Problem:
SES intermittently flashing(HOWEVER DOES NOT THROW A CODE!)
Tried solutions:
8 new plugs (NGK Tr5 V power plugs)
New Autolite 7mm wires
ACDelco coil pack
Story:
My SES light started flashing. I had it checked out and I have absolutely NO codes being thrown. I think the computer isn’t sophisticated enough to log the problem.
I had a rough idle, my whole engine was shaking at idle badly. I changed the plugs and wires with what I listed above. All the original tr55(Yes double 5) plugs looked nothing out of the ordinary, with exception to the second towards the rear of the bay on the passenger side which reeked of gasoline. Drove the car after replacing the plugs and wires and still had the Service engine light flashing(and the new tr5 plug in the same spot smelled like gas). Therefore I replaced the coil pack. The car now idles much smoother, sounds better, and runs better. However the service engine soon light still flashes every now and then!
No power loss at all. Seems to only trigger the SES light at light throttle.(Over 25mph)
if that light is on it’s logging a code or you have some sort of wiring issue. A scan tool hooked up to the car while running will log actual misfires and even tell you which cylinder is doing it, and graph it real time.
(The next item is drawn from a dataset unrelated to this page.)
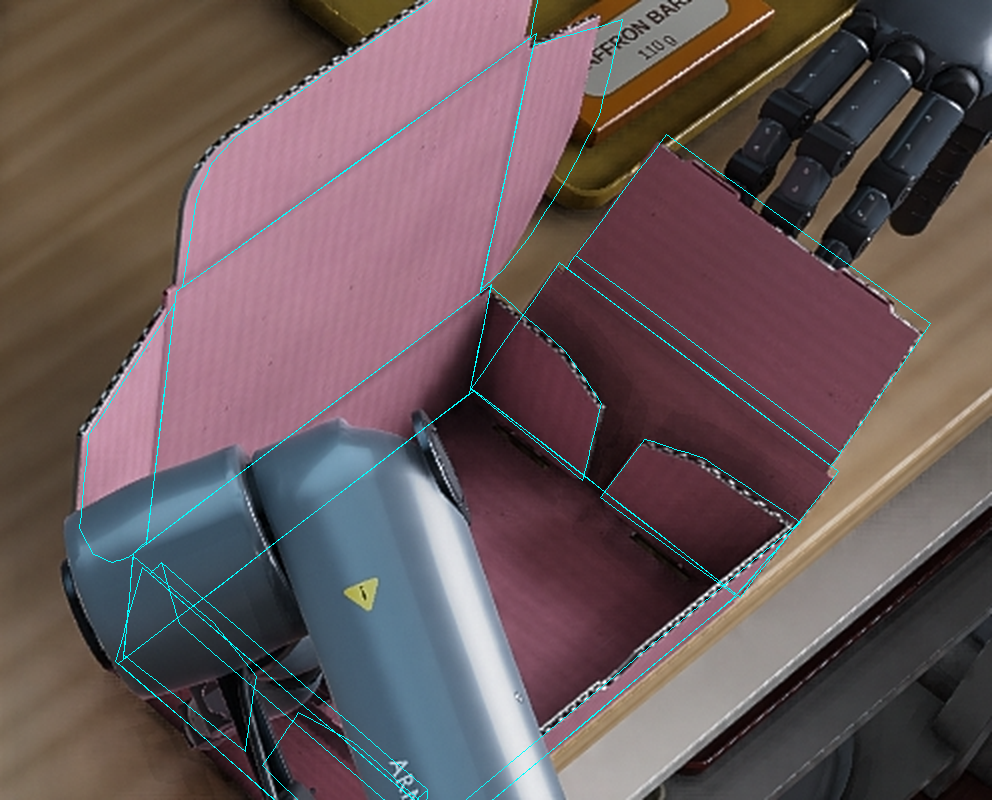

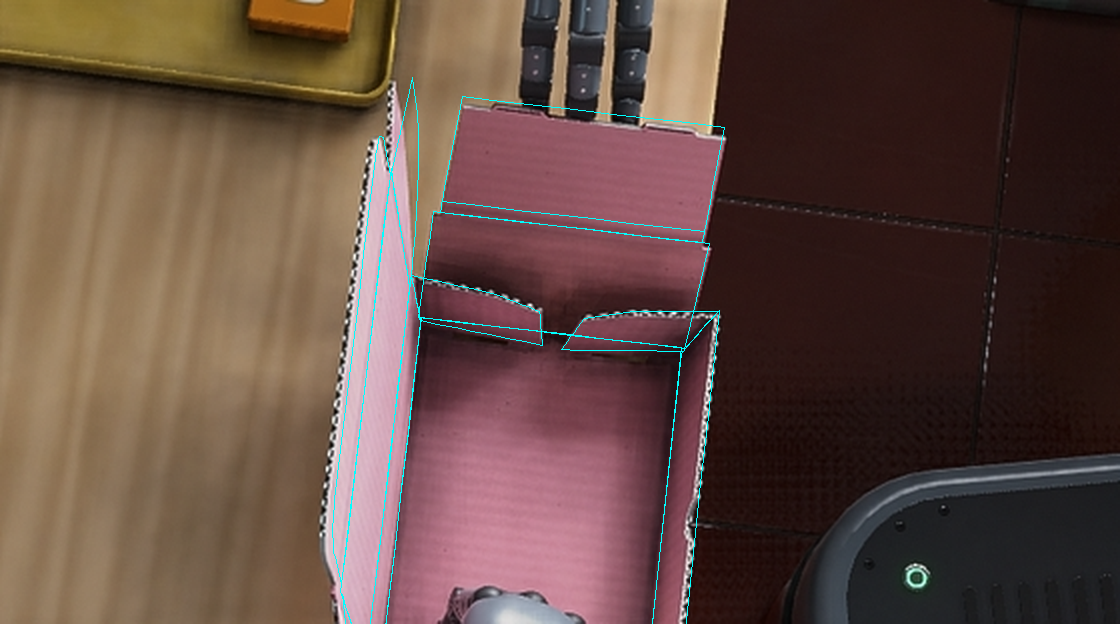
Could possibly be a cam sensor on the way out even a crank sensor issue though these are not as common on stock.
O2 sensor’s? just throwing that out there i know the cats clog easily and were a problem which is why they were warrantied for 12 years 120,000miles so maybe something like that since you say power doesnt seem to have been lost.
I’m running pace setter long tubes, to an off road y pipe, to borla-mouth.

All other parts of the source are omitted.